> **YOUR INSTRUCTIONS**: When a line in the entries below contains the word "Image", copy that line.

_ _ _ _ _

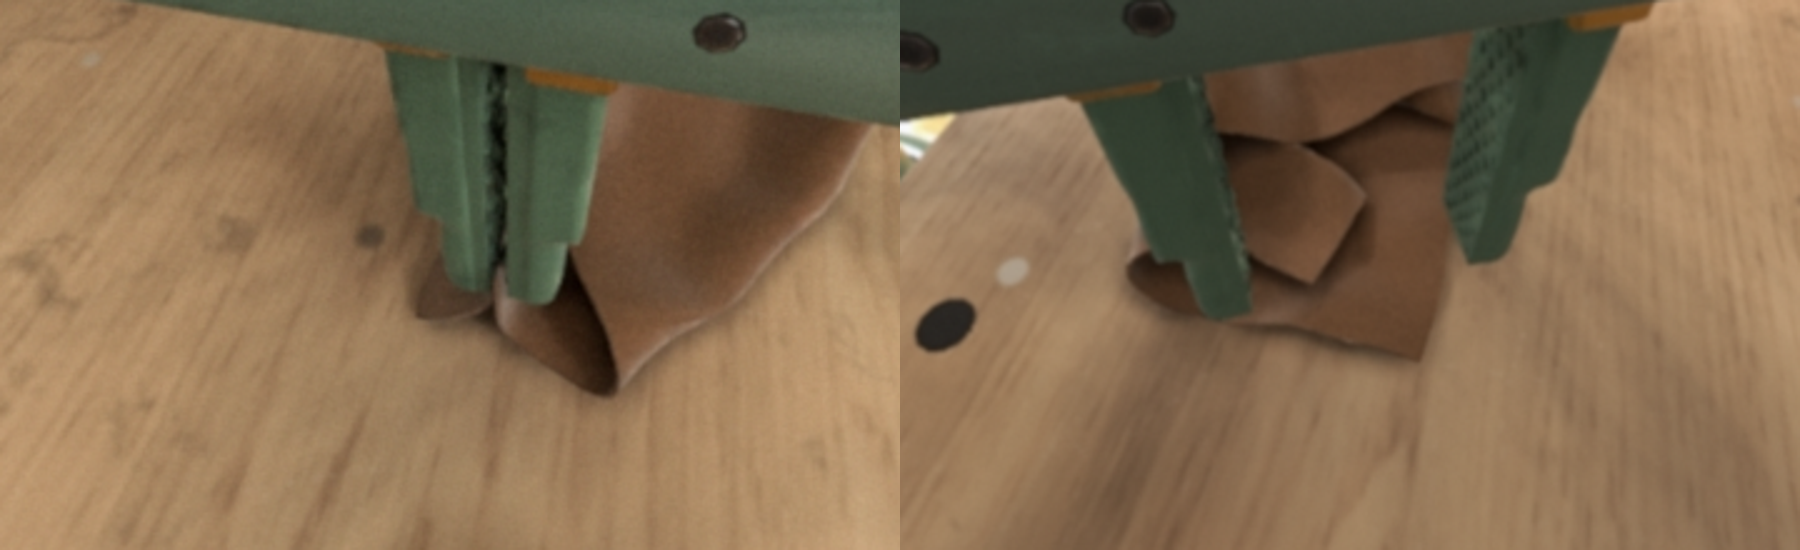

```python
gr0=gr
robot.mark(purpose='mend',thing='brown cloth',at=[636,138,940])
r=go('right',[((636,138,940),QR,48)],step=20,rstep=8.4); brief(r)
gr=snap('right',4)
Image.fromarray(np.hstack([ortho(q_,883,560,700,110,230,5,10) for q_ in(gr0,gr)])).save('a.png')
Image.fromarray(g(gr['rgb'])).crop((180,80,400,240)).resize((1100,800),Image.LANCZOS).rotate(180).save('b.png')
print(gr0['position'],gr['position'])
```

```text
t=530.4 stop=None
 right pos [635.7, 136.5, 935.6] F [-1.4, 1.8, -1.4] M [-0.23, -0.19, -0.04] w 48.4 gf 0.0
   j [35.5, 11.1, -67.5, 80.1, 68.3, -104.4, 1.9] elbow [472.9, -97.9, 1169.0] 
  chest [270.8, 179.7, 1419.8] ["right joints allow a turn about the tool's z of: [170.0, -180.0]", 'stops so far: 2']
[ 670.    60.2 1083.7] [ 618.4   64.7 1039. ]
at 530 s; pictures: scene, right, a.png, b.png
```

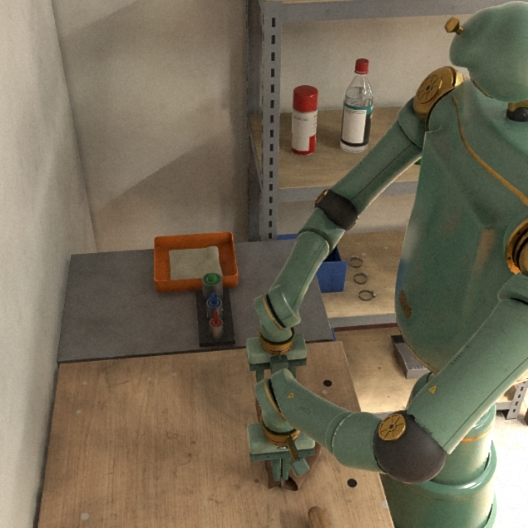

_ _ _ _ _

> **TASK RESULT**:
Image.fromarray(np.hstack([ortho(q_,883,560,700,110,230,5,10) for q_ in(gr0,gr)])).save('a.png')
Image.fromarray(g(gr['rgb'])).crop((180,80,400,240)).resize((1100,800),Image.LANCZOS).rotate(180).save('b.png')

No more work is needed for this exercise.